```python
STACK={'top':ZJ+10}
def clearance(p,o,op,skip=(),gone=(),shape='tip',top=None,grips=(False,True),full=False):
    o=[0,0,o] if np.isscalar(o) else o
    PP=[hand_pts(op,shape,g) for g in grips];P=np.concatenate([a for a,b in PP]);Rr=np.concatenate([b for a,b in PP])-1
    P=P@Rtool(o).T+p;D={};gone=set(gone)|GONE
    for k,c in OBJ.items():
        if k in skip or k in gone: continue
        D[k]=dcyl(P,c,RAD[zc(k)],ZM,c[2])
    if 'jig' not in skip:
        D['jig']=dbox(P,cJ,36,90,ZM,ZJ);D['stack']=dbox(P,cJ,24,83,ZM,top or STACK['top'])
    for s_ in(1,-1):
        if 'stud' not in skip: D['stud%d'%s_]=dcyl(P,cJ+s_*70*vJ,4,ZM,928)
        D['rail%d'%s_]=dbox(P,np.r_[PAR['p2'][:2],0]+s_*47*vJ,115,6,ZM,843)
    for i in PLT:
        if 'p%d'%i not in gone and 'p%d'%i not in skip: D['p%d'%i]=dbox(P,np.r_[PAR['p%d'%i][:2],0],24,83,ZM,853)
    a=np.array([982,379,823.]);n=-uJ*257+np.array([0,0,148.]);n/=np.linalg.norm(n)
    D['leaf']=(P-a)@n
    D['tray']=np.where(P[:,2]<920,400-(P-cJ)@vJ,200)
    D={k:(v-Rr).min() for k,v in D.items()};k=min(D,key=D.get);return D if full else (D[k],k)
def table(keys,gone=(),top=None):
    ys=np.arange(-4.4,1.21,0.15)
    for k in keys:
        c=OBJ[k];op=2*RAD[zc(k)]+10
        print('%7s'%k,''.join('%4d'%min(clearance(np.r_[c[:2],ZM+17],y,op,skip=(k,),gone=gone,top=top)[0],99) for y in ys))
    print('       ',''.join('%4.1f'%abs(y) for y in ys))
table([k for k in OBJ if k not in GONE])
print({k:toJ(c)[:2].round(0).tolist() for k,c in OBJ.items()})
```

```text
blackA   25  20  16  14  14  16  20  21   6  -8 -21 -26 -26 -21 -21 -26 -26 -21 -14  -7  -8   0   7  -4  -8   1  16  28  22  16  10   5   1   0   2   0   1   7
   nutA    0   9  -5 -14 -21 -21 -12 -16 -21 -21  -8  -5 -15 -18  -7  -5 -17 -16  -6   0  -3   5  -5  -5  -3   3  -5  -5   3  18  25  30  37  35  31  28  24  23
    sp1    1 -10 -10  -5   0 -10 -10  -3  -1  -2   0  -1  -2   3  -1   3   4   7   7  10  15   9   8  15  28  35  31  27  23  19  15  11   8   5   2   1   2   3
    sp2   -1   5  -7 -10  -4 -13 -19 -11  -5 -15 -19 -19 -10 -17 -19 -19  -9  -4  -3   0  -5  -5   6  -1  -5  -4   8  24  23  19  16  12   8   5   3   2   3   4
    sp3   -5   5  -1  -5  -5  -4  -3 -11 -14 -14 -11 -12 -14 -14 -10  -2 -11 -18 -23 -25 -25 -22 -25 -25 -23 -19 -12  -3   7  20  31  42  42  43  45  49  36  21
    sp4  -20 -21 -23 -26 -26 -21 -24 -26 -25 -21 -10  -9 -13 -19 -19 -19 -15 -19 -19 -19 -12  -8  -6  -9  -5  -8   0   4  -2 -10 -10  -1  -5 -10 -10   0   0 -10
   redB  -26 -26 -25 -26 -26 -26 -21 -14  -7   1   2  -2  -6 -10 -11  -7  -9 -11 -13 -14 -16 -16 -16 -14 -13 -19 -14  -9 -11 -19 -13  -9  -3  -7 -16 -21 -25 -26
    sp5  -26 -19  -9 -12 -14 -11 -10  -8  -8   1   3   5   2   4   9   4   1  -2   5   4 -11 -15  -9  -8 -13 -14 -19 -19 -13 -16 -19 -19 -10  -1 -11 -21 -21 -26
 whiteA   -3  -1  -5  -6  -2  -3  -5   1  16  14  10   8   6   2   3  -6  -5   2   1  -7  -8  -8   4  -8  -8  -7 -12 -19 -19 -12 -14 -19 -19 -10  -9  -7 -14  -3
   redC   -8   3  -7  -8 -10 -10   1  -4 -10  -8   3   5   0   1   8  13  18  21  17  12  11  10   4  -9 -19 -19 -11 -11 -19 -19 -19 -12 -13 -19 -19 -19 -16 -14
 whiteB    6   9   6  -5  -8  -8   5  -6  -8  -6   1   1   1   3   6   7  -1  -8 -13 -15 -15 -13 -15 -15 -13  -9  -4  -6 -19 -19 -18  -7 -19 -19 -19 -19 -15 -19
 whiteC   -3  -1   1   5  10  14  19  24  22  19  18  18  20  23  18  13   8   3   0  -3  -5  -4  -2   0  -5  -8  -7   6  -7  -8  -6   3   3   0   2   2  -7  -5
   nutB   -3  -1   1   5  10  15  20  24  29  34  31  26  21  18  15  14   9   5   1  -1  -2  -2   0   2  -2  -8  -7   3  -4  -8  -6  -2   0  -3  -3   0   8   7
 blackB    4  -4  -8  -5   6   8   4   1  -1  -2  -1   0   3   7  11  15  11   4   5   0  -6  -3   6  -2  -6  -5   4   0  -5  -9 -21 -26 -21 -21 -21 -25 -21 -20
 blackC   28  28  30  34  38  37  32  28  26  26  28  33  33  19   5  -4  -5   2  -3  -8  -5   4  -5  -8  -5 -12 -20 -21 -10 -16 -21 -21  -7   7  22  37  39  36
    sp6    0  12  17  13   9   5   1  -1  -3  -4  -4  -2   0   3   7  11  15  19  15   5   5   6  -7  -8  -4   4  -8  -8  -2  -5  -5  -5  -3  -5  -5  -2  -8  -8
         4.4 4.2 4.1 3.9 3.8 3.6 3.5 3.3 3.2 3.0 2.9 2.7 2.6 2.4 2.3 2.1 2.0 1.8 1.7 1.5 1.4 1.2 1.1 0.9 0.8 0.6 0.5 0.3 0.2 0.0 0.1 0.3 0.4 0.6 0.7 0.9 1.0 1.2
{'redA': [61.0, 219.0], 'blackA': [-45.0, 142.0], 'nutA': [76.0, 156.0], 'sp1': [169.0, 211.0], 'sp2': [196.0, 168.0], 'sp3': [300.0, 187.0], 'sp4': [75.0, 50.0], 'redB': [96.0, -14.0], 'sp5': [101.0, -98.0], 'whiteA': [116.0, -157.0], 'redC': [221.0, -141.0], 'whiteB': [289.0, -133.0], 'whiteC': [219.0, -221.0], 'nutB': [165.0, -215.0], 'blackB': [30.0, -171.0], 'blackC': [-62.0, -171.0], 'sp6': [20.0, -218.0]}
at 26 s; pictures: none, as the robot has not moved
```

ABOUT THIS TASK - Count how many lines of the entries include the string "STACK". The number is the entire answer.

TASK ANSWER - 2